Around another corner and we were at the Gothic style Basilica of Francis of Assisi and its Franciscan monastery, founded in the first half of the 13th century. We were intrigued by the discolouration of its copper roof.

This makes three monasteries we’ve seen so far – Pauline, Augustine, and now Franciscan – all within the UNESCO Heritage area perimeter.
Mass was being held, so we went first into the cloisters.
When walking through the cloister areas, we had to keep reminding ourselves that the walls were not originally white. The frescoes of which we now only see remnants would have covered the walls completely, creating a space at once both much more colourful and much darker.


Once we did get into the chancel of the church there was certainly no lack of colour.








We appreciate when there are models available for buildings that are just too big to photograph in their entirety. Here is the layout of the Franciscan complex.

And here is our best overview. Ted did a pretty great job of getting risking standing in the middle of the road to get it all.

En route back to our hotel we passed our fourth monastery, this time the Basilica of the Holy Trinity, a part of the Dominican Priory complex of Poland’s first Dominican Order, established in 1222CE.

The church as it looks today is a partly Gothic and partly neo-Gothic three-nave basilica with a long rectangular presbytery and chapels on the sides. Added to that in the 17th century were four domed chapels at the corners of the nave body. The church was destroyed by the great fire of Kraków in July 1850 and suffered two subsequent construction disasters, after which the nave had to be completely demolished and reconstructed. Once completed, the church was decorated with new church fittings, and a neo-Gothic porch (pretty obvious in the photo above) was built in front of its facade.
Once again, we were grateful for a scale model.

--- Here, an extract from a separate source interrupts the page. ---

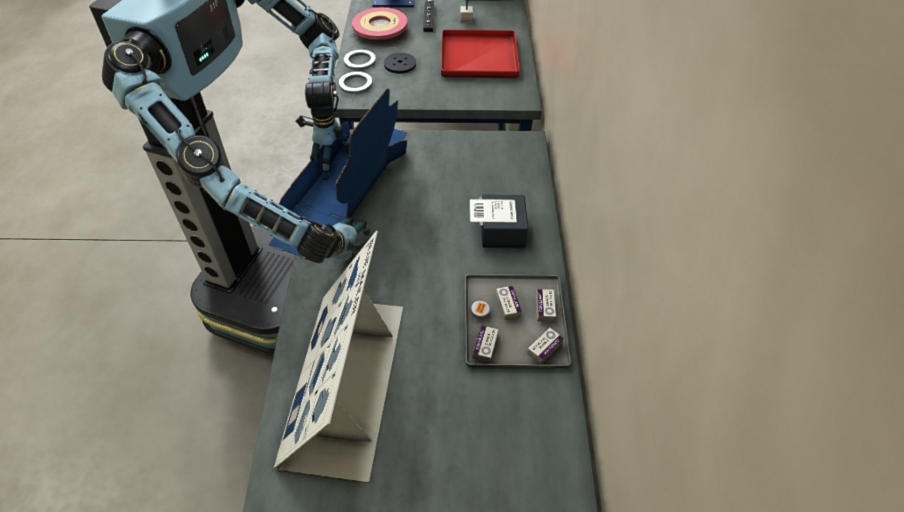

While the Dominican church was not nearly as ornate or colourful as the Franciscan, they had vibrant blue ceilings full of stars in common.

My favourite part was the beautiful choir with its stalls topped by angels playing musical instruments.

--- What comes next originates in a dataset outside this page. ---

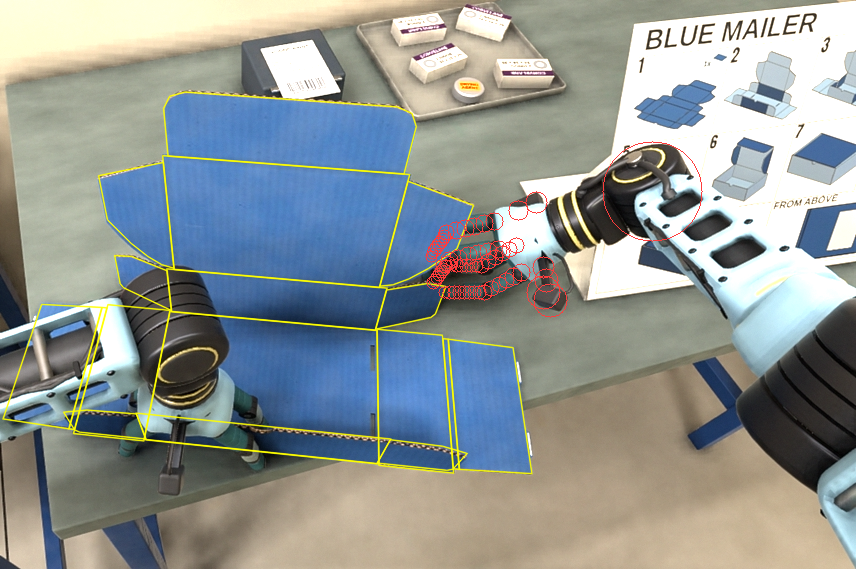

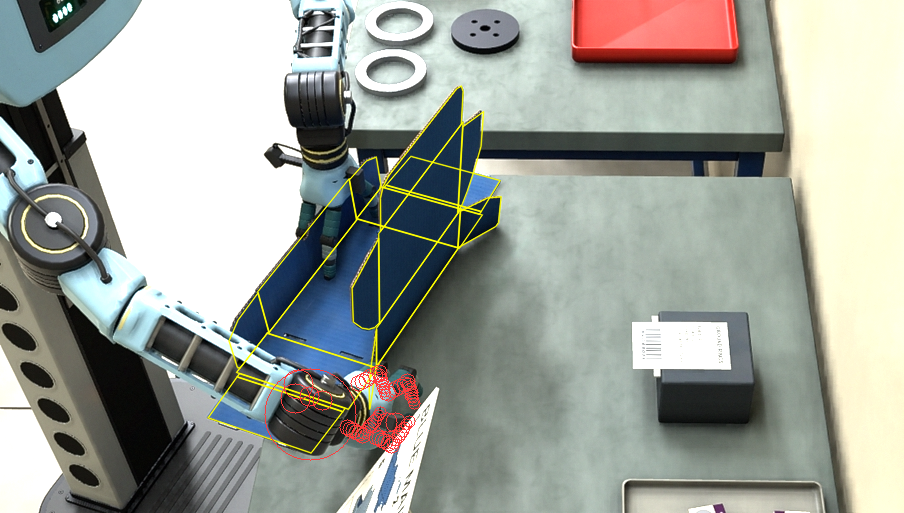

Originally this church was the seat of the oldest parish in Krakow. In 1222, Bishop Iwo Odroważ handed it over to the Friars Preachers (the Dominicans) who had come from Italy a year before.
What just about everyone in the church simply walked right past (I do understand “cathedral fatigue”, even though I personally never feel it) was the monument to the founder.

The Dominican cloisters were much larger than those of the Franciscan priory. There was a Dominican Museum as well, but we just missed its open hours.




Walking and gawking deserved ice cream, followed by putting our feet up in our room, and a late dinner in the Polish cuisine restaurant conveniently attached to our hotel (it actually serves as our breakfast room). The “Pierogi feast for two” more than satisfied our appetites.

We have just one more day in Kraków, and no firm plans yet as to how to spend it.